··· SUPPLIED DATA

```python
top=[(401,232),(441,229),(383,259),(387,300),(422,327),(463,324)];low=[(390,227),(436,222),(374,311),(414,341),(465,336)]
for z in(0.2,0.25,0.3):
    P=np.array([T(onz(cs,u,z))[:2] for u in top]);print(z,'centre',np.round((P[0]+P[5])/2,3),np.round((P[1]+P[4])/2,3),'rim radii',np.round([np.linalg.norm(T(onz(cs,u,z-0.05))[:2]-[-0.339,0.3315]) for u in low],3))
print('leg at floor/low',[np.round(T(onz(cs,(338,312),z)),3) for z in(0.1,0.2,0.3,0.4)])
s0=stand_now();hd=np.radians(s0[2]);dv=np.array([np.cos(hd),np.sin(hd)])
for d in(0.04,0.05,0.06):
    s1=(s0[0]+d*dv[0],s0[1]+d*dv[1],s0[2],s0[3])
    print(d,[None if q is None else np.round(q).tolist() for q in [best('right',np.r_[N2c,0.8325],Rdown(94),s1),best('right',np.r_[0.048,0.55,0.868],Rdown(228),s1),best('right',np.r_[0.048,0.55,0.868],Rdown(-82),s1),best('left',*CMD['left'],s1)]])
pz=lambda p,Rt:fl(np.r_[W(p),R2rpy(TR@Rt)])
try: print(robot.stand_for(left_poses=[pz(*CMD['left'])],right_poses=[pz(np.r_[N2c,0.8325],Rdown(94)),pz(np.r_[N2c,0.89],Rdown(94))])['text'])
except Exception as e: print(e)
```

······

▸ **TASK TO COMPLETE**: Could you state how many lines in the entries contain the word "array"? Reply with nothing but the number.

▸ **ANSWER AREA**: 2